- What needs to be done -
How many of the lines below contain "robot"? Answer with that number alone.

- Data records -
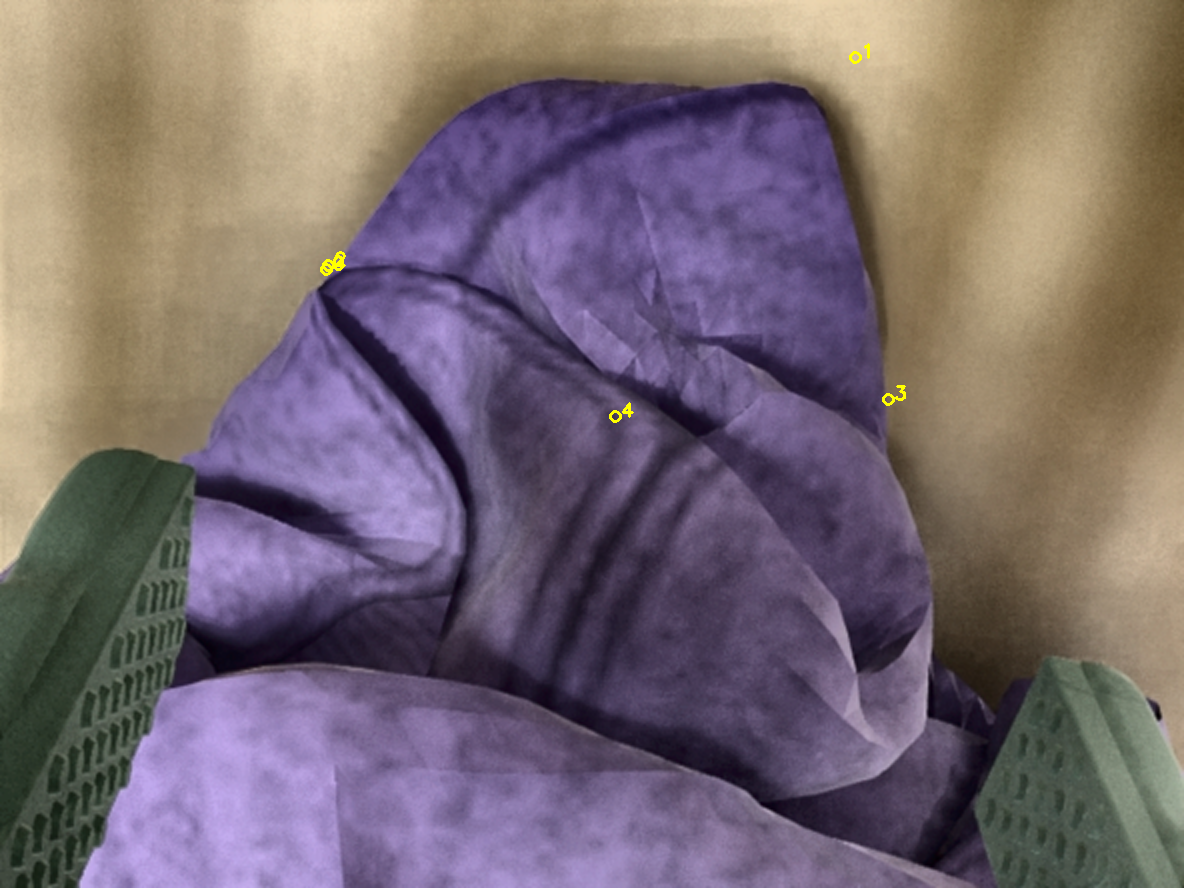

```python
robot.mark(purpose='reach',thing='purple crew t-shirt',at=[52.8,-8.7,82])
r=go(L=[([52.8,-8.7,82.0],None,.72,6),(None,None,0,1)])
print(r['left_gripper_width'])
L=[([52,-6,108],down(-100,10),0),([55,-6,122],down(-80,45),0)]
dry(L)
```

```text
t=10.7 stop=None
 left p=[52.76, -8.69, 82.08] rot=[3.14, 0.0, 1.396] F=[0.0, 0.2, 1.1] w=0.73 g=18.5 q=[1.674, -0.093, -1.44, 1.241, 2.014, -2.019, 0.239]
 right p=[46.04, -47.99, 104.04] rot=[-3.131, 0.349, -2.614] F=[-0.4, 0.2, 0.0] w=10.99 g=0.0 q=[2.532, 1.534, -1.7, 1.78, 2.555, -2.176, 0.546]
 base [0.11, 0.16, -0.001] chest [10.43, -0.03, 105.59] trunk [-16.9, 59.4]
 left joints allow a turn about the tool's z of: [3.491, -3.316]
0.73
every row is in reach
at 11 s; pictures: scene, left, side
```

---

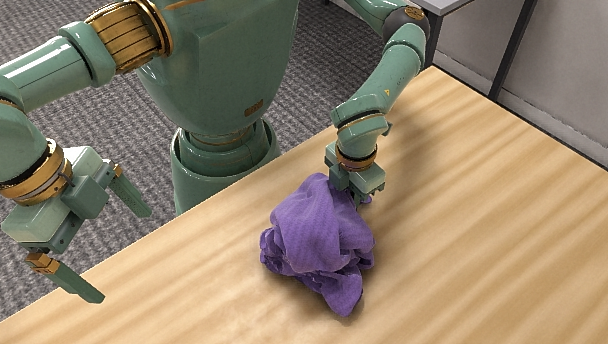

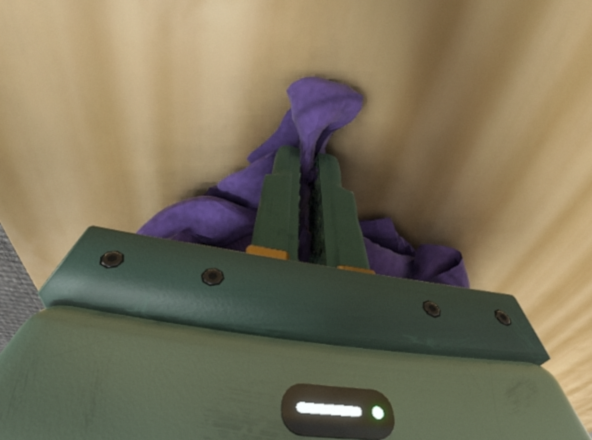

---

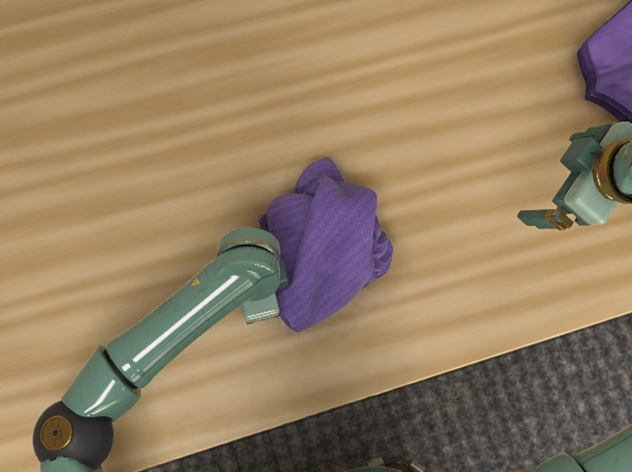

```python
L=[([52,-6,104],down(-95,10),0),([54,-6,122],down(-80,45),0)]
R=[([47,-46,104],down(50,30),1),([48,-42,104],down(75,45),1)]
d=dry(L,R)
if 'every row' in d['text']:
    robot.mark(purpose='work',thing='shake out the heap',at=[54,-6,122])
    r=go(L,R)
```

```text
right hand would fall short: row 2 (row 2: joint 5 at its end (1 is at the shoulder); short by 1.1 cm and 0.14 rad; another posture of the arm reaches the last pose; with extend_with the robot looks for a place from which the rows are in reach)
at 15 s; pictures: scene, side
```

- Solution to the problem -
3